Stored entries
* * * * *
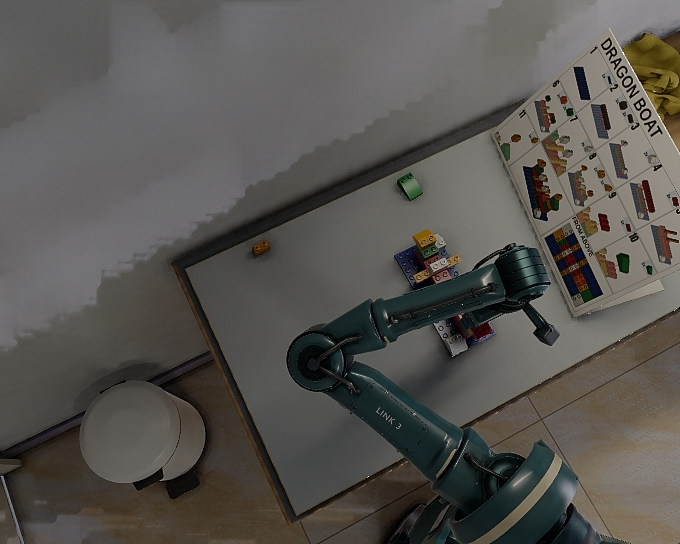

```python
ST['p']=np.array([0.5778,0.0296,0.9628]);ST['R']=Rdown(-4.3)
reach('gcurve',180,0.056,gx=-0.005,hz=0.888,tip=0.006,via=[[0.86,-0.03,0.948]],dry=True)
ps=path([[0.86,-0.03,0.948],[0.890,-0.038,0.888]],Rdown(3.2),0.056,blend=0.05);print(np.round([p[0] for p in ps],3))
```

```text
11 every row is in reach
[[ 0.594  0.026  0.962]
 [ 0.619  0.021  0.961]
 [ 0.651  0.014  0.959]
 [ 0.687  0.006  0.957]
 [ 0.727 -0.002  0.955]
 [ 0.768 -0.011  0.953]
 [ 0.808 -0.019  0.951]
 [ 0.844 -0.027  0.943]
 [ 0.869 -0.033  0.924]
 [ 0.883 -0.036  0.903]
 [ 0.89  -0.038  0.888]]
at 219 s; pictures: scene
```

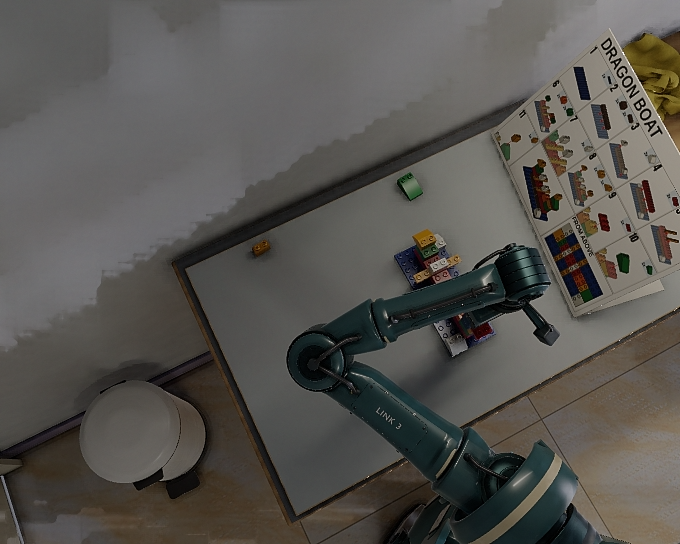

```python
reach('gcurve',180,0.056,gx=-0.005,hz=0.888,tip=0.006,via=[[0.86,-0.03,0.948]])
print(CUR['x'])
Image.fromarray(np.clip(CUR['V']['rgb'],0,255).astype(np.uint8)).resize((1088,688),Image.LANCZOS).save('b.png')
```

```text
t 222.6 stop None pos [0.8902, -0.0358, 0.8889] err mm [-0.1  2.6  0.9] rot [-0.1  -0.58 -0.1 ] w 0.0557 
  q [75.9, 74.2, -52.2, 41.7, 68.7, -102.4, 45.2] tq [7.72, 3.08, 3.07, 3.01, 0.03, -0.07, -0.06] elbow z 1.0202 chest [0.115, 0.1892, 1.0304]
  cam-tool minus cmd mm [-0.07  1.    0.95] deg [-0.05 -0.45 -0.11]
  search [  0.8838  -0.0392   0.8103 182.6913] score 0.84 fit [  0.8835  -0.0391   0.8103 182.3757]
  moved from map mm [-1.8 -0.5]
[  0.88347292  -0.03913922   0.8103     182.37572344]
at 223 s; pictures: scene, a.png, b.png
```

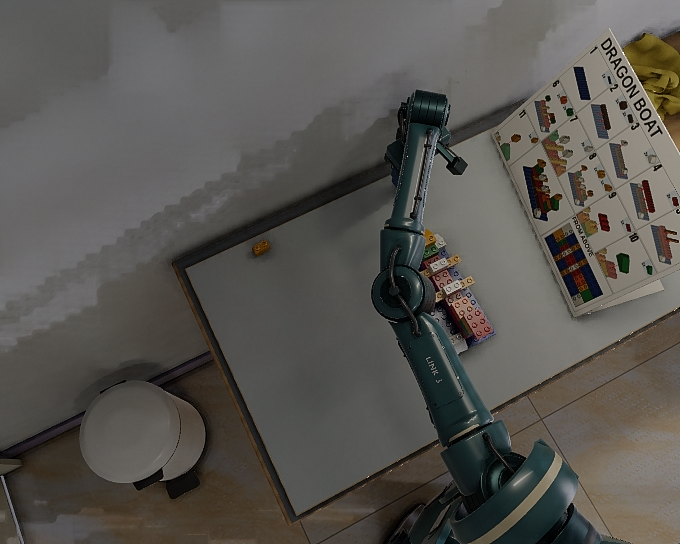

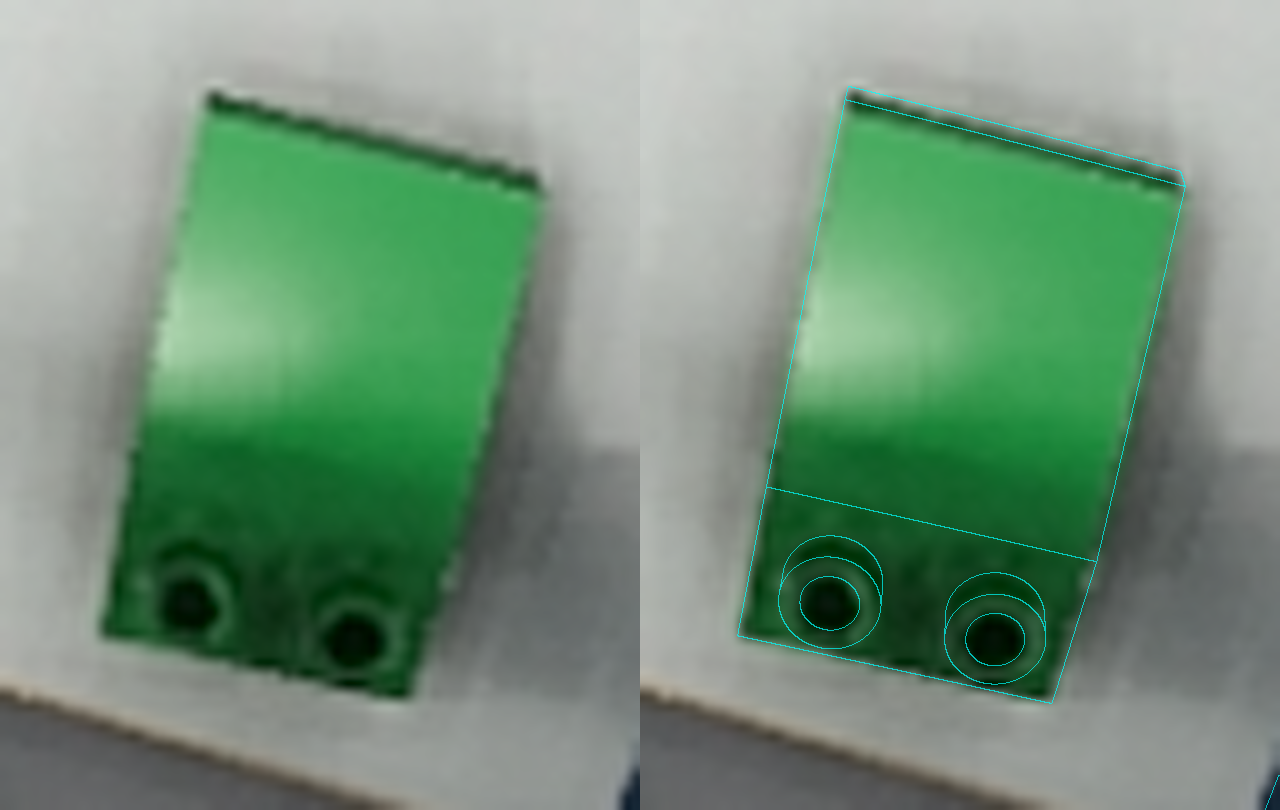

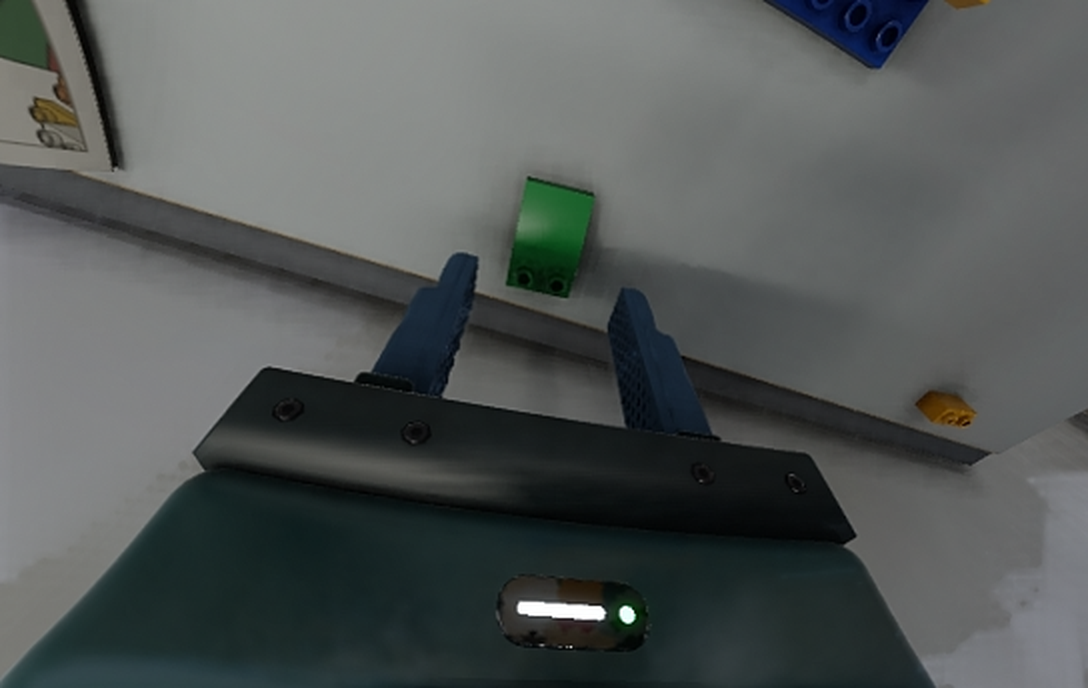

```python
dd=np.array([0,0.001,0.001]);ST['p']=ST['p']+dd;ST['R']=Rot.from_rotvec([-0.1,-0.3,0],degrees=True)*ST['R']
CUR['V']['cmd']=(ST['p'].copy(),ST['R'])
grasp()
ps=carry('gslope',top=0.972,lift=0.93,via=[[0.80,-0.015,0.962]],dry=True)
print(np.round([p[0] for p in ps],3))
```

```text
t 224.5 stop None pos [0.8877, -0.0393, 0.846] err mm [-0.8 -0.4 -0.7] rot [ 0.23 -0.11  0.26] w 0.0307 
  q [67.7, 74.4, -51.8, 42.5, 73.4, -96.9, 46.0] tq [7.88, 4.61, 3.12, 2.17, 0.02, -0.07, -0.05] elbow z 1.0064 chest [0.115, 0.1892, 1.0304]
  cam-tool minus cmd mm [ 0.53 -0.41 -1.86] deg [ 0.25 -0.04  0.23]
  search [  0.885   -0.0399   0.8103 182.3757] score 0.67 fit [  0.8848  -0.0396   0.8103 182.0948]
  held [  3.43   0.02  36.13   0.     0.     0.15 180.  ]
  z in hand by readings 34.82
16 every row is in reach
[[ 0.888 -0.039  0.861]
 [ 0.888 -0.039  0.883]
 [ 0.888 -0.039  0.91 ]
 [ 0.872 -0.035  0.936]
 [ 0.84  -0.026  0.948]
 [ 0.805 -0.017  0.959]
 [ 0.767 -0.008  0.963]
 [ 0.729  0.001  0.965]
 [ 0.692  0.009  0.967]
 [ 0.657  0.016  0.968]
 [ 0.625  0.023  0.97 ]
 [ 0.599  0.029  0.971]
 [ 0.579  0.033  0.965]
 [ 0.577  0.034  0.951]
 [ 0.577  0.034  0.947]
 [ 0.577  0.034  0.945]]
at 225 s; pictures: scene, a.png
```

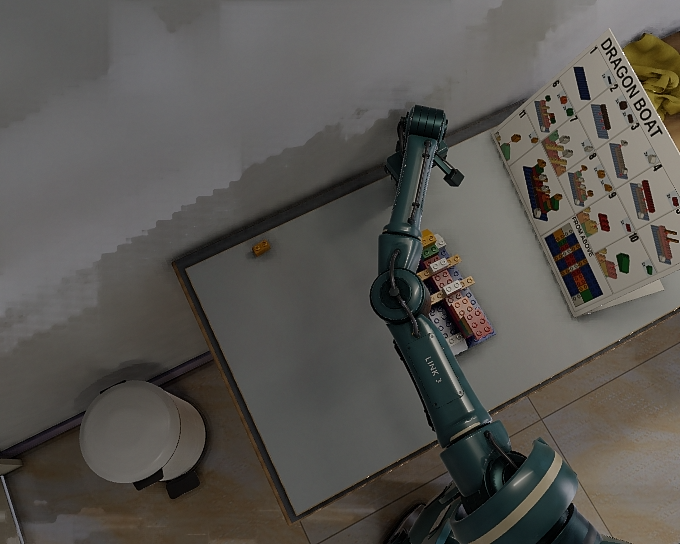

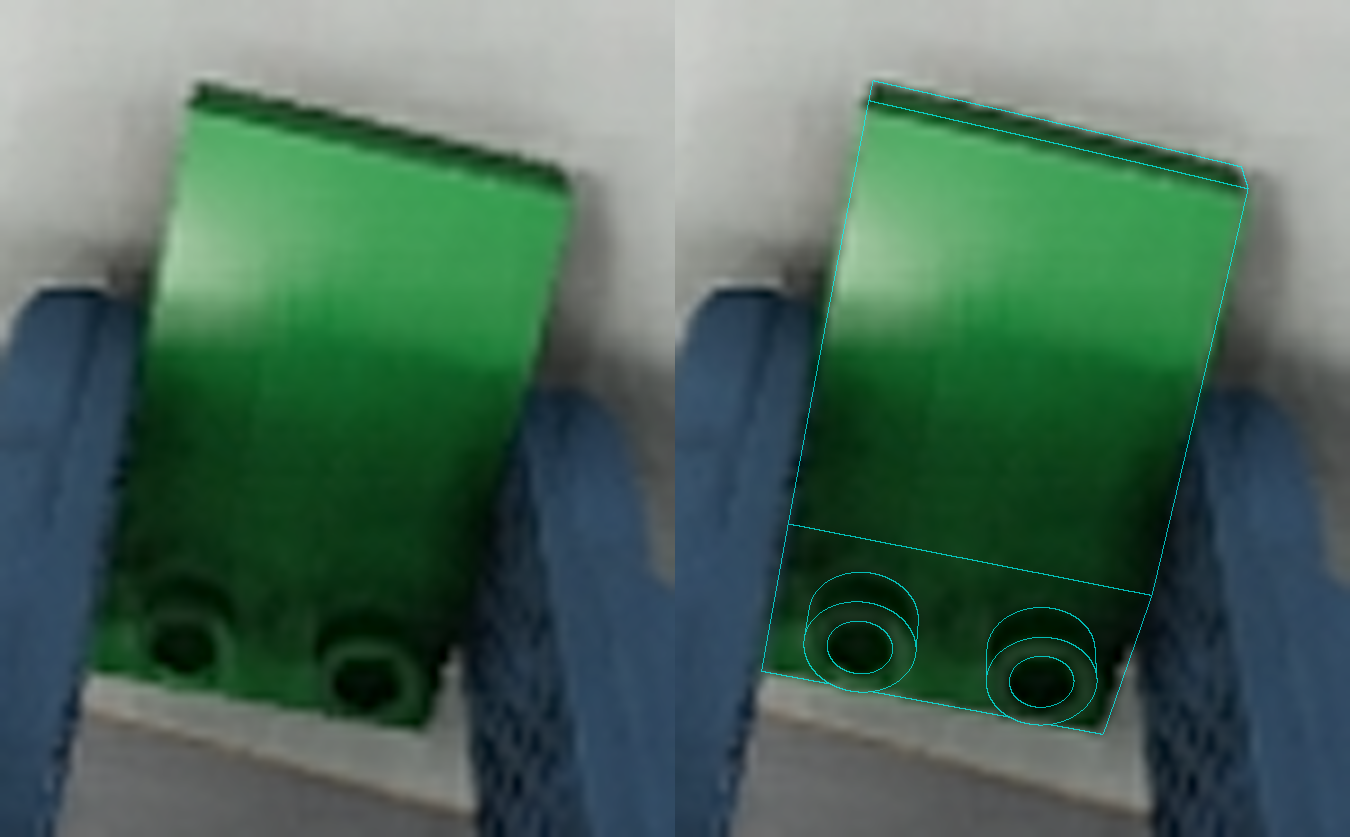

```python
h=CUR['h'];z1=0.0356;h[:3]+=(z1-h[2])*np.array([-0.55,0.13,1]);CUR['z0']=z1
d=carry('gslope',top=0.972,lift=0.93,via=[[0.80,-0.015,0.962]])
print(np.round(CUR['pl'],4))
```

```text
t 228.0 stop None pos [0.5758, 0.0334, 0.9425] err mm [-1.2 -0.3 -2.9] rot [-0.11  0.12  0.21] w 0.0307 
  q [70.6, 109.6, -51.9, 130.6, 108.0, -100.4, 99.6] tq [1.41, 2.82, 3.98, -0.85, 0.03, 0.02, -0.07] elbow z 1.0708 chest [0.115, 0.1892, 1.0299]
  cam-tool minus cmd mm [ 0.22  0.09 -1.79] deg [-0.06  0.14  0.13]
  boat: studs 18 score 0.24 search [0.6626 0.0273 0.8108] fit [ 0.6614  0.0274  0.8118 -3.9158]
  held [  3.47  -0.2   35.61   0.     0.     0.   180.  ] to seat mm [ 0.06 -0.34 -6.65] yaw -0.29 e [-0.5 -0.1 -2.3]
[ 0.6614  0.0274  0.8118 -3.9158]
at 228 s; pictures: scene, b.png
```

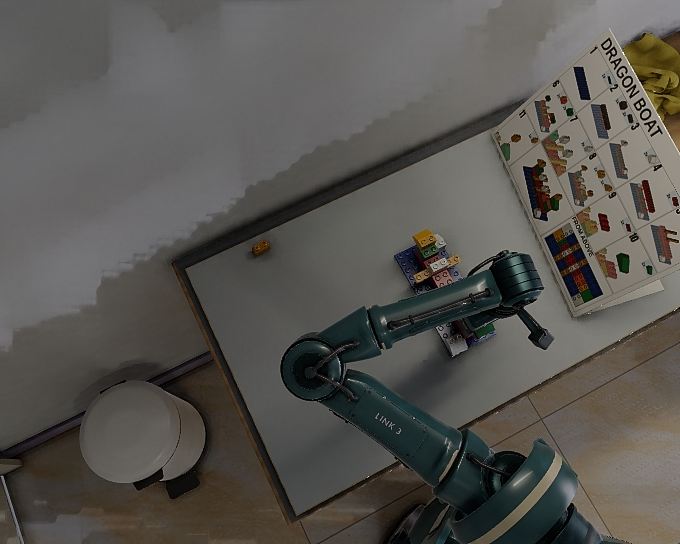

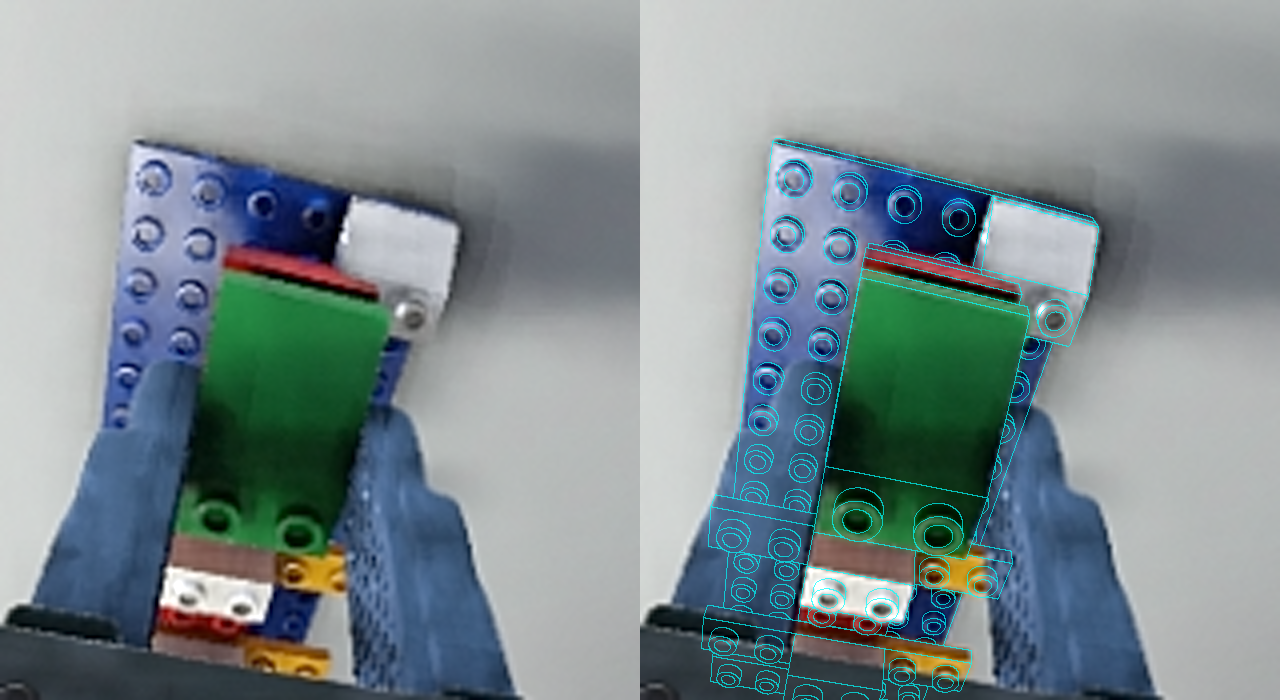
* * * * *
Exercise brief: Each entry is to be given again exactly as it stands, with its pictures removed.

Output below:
```python
ST['p']=np.array([0.5778,0.0296,0.9628]);ST['R']=Rdown(-4.3)
reach('gcurve',180,0.056,gx=-0.005,hz=0.888,tip=0.006,via=[[0.86,-0.03,0.948]],dry=True)
ps=path([[0.86,-0.03,0.948],[0.890,-0.038,0.888]],Rdown(3.2),0.056,blend=0.05);print(np.round([p[0] for p in ps],3))
```

```text
11 every row is in reach
[[ 0.594  0.026  0.962]
 [ 0.619  0.021  0.961]
 [ 0.651  0.014  0.959]
 [ 0.687  0.006  0.957]
 [ 0.727 -0.002  0.955]
 [ 0.768 -0.011  0.953]
 [ 0.808 -0.019  0.951]
 [ 0.844 -0.027  0.943]
 [ 0.869 -0.033  0.924]
 [ 0.883 -0.036  0.903]
 [ 0.89  -0.038  0.888]]
at 219 s; pictures: scene
```


```python
reach('gcurve',180,0.056,gx=-0.005,hz=0.888,tip=0.006,via=[[0.86,-0.03,0.948]])
print(CUR['x'])
Image.fromarray(np.clip(CUR['V']['rgb'],0,255).astype(np.uint8)).resize((1088,688),Image.LANCZOS).save('b.png')
```

```text
t 222.6 stop None pos [0.8902, -0.0358, 0.8889] err mm [-0.1  2.6  0.9] rot [-0.1  -0.58 -0.1 ] w 0.0557 
  q [75.9, 74.2, -52.2, 41.7, 68.7, -102.4, 45.2] tq [7.72, 3.08, 3.07, 3.01, 0.03, -0.07, -0.06] elbow z 1.0202 chest [0.115, 0.1892, 1.0304]
  cam-tool minus cmd mm [-0.07  1.    0.95] deg [-0.05 -0.45 -0.11]
  search [  0.8838  -0.0392   0.8103 182.6913] score 0.84 fit [  0.8835  -0.0391   0.8103 182.3757]
  moved from map mm [-1.8 -0.5]
[  0.88347292  -0.03913922   0.8103     182.37572344]
at 223 s; pictures: scene, a.png, b.png
```




```python
dd=np.array([0,0.001,0.001]);ST['p']=ST['p']+dd;ST['R']=Rot.from_rotvec([-0.1,-0.3,0],degrees=True)*ST['R']
CUR['V']['cmd']=(ST['p'].copy(),ST['R'])
grasp()
ps=carry('gslope',top=0.972,lift=0.93,via=[[0.80,-0.015,0.962]],dry=True)
print(np.round([p[0] for p in ps],3))
```

```text
t 224.5 stop None pos [0.8877, -0.0393, 0.846] err mm [-0.8 -0.4 -0.7] rot [ 0.23 -0.11  0.26] w 0.0307 
  q [67.7, 74.4, -51.8, 42.5, 73.4, -96.9, 46.0] tq [7.88, 4.61, 3.12, 2.17, 0.02, -0.07, -0.05] elbow z 1.0064 chest [0.115, 0.1892, 1.0304]
  cam-tool minus cmd mm [ 0.53 -0.41 -1.86] deg [ 0.25 -0.04  0.23]
  search [  0.885   -0.0399   0.8103 182.3757] score 0.67 fit [  0.8848  -0.0396   0.8103 182.0948]
  held [  3.43   0.02  36.13   0.     0.     0.15 180.  ]
  z in hand by readings 34.82
16 every row is in reach
[[ 0.888 -0.039  0.861]
 [ 0.888 -0.039  0.883]
 [ 0.888 -0.039  0.91 ]
 [ 0.872 -0.035  0.936]
 [ 0.84  -0.026  0.948]
 [ 0.805 -0.017  0.959]
 [ 0.767 -0.008  0.963]
 [ 0.729  0.001  0.965]
 [ 0.692  0.009  0.967]
 [ 0.657  0.016  0.968]
 [ 0.625  0.023  0.97 ]
 [ 0.599  0.029  0.971]
 [ 0.579  0.033  0.965]
 [ 0.577  0.034  0.951]
 [ 0.577  0.034  0.947]
 [ 0.577  0.034  0.945]]
at 225 s; pictures: scene, a.png
```



```python
h=CUR['h'];z1=0.0356;h[:3]+=(z1-h[2])*np.array([-0.55,0.13,1]);CUR['z0']=z1
d=carry('gslope',top=0.972,lift=0.93,via=[[0.80,-0.015,0.962]])
print(np.round(CUR['pl'],4))
```

```text
t 228.0 stop None pos [0.5758, 0.0334, 0.9425] err mm [-1.2 -0.3 -2.9] rot [-0.11  0.12  0.21] w 0.0307 
  q [70.6, 109.6, -51.9, 130.6, 108.0, -100.4, 99.6] tq [1.41, 2.82, 3.98, -0.85, 0.03, 0.02, -0.07] elbow z 1.0708 chest [0.115, 0.1892, 1.0299]
  cam-tool minus cmd mm [ 0.22  0.09 -1.79] deg [-0.06  0.14  0.13]
  boat: studs 18 score 0.24 search [0.6626 0.0273 0.8108] fit [ 0.6614  0.0274  0.8118 -3.9158]
  held [  3.47  -0.2   35.61   0.     0.     0.   180.  ] to seat mm [ 0.06 -0.34 -6.65] yaw -0.29 e [-0.5 -0.1 -2.3]
[ 0.6614  0.0274  0.8118 -3.9158]
at 228 s; pictures: scene, b.png
```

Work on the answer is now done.